Título: O desdém de Marco Maia
Autor: Campos , Ana Maria
Fonte: Correio Braziliense, 03/08/2012, Política, p. 2/3
A Câmara dos Deputados foi contaminada pelo clima tenso do julgamento do mensalão. Enquanto oposicionistas assistiam juntos à transmissão, o presidente da Casa, Marco Maia (PT-RS), repetia o desdém do ex-presidente Luiz Inácio Lula da Silva disparado na direção de quem dedicava tempo para acompanhar os votos dos ministros. "Na fase em que está, é para jornalista assistir ou para aqueles que não têm absolutamente mais nada para fazer. Não tive nem tempo de acompanhar o julgamento e quero continuar assim", desdenhou Maia.

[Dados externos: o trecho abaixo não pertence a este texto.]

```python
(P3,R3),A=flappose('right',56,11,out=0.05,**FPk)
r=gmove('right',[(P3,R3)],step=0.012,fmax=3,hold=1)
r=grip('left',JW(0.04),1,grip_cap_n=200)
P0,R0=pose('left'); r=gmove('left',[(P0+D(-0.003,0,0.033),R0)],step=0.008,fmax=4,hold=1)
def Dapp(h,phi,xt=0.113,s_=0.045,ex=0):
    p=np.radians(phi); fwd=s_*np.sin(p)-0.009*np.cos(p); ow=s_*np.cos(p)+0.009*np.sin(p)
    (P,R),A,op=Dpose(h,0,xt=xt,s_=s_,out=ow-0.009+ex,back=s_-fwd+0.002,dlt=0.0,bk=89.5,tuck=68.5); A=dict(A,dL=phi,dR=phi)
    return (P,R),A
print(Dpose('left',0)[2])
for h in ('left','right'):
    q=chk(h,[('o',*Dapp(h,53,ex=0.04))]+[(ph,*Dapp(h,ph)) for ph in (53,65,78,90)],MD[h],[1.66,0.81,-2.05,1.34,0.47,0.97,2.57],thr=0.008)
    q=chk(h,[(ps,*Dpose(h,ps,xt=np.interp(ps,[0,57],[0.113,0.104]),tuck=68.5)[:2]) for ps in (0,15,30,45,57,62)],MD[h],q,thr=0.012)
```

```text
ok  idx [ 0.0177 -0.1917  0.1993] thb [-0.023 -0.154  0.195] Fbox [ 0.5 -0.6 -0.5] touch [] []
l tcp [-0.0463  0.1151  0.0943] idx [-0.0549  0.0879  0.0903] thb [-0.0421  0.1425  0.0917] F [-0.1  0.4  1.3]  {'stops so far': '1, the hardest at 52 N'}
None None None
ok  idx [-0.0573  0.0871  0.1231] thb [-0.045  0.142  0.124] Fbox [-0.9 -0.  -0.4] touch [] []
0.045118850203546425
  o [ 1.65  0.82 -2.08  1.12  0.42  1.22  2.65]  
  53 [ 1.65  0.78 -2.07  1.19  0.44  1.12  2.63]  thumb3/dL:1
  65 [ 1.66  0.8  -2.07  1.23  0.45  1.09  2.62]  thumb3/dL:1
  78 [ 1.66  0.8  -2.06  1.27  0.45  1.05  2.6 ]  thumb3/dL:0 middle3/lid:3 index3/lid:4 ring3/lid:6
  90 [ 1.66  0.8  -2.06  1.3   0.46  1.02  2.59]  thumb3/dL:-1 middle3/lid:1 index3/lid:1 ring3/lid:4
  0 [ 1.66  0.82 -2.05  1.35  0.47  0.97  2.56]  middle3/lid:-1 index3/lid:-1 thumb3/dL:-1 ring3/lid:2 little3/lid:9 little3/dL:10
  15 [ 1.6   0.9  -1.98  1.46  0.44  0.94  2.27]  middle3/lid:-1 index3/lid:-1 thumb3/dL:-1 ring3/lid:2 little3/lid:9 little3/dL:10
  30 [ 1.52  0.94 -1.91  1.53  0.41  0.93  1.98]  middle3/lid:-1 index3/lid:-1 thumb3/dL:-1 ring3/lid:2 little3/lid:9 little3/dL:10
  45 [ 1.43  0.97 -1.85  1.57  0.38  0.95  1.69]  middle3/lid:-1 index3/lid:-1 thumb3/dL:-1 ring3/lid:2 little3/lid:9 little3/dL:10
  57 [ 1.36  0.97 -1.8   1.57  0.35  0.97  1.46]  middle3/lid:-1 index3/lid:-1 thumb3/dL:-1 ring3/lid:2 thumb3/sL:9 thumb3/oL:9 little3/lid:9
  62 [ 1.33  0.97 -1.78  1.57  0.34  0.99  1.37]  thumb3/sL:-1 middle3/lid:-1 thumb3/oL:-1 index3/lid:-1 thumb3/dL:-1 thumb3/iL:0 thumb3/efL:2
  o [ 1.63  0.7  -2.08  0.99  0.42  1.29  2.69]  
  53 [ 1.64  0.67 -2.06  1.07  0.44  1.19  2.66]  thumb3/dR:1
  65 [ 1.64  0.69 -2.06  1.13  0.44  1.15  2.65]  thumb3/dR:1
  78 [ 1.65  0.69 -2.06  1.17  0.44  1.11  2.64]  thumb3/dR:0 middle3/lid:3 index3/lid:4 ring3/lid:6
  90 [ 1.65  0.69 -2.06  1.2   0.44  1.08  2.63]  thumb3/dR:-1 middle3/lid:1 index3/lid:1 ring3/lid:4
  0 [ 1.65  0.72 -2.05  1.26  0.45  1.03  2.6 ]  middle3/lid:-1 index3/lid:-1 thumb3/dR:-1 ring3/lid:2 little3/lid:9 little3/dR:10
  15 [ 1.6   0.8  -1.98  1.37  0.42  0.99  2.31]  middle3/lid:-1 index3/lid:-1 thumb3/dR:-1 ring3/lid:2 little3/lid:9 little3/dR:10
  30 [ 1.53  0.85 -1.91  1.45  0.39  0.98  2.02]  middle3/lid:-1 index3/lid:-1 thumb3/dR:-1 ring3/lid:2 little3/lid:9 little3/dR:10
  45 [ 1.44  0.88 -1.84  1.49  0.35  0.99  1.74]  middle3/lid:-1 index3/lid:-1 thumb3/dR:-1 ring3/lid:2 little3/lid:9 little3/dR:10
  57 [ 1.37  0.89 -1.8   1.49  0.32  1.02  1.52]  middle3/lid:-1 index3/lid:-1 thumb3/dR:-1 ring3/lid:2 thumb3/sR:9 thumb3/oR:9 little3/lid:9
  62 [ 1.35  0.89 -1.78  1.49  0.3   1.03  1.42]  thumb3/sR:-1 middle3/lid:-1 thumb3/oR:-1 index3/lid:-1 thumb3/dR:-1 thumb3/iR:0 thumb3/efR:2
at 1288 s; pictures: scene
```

A oposição criticou o atraso no julgamento, provocado pelo pedido da defesa em desmembrar o processo e que resultou no adiamento do parecer do procurador-geral da República, Roberto Gurgel, de ontem para hoje. "Melhor mudar o apelido da Ação Penal 470 (mensalão) para mensalões, no plural. Nesse ritmo, só acaba em seis meses, em 2013!", publicou no Twitter o líder do PSol, deputado Chico Alencar (RJ), em sua página pessoal.
Em uma sala com as luzes apagadas, em tom descontraído, cerca de uma dezena de oposicionistas comentava o julgamento como quem acompanha uma partida de futebol: "É muito estranho o ministro Lewandowski estar com o voto pronto sobre uma questão de ordem apresentada em cima da hora", palpitou o deputado Carlos Sampaio (PSDB-PR).
No Senado, a oposição tratou o atraso como natural. "Não vai trazer prejuízo nenhum. Imagino que, no cronograma do STF, já estava incluso isso (o atraso)", afirmou Aloyzio Nunes Ferreira (PSDB-SP).
Censura O PPS reclamou de "censura" na Câmara porque, segundo o deputado Roberto Freire (SP), presidente da sigla, o jornal impresso da Casa sequer citou o julgamento do mensalão na edição de quinta-feira. Marco Maia rebateu a acusação alegando que não queria ver o mensalão ser alvo de defesas ou acusações politizadas no Legislativo.
Marco Maia negou ter influência sobre os veículos de comunicação do parlamento e contra-atacou com ironia: "Deputados que se orientam por afirmações na imprensa não têm credibilidade com os pares."